Fever blisters or cold sores are caused by the Herpes simplex virus and occur on the edge of the outer lips. They are contagious and will come and go but are not completely curable.
Mouth sores are also seen in oral thrush or candidiasis, a yeast infection of the mouth that can be seen in infants, denture wearers, people with diabetes, and during cancer treatment.
These conditions definitely can cause hassle and pain to our patients. I’ve experienced more than once and what truly works with almost no pain is the application of Daktarin ointment. It immediately numbs the area and heal in a matter of few days. There are home remedies we can advice like potassium alum or tawas and salt diluted water but buying an ointment is the less and quicker option to address this condition.

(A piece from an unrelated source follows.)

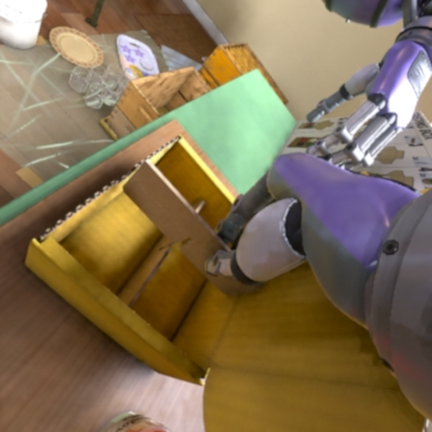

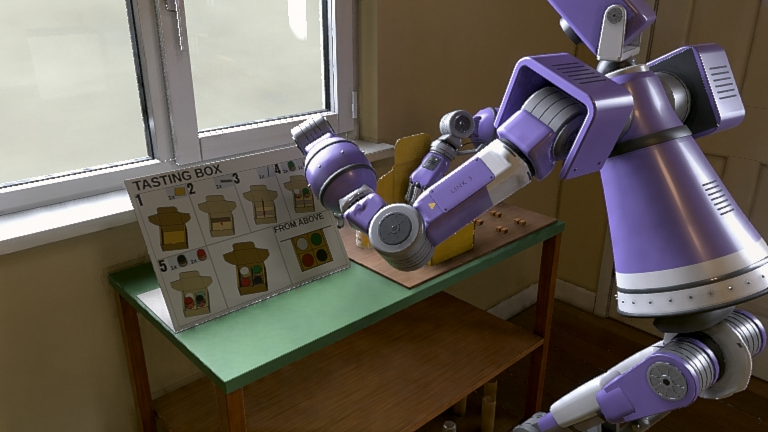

There are cases or situations even before this pandemic that we do provide advises that our patients can do at home when we cannot immediately see them and these home remedies are as much relevant now more than ever. As we tackle on how we can properly organize the way we see our patients and the number of patients we can handle in a day, let's at least provide them DIY home remedies that does work and do have research that's at least scientifically sound and will be safe for them to do. This does not negate the fact that they still need to see us especially in cases that these DIY's cannot handle anymore their symptoms until we treat the cause, but, at least these can alleviate their pain and discomfort until then.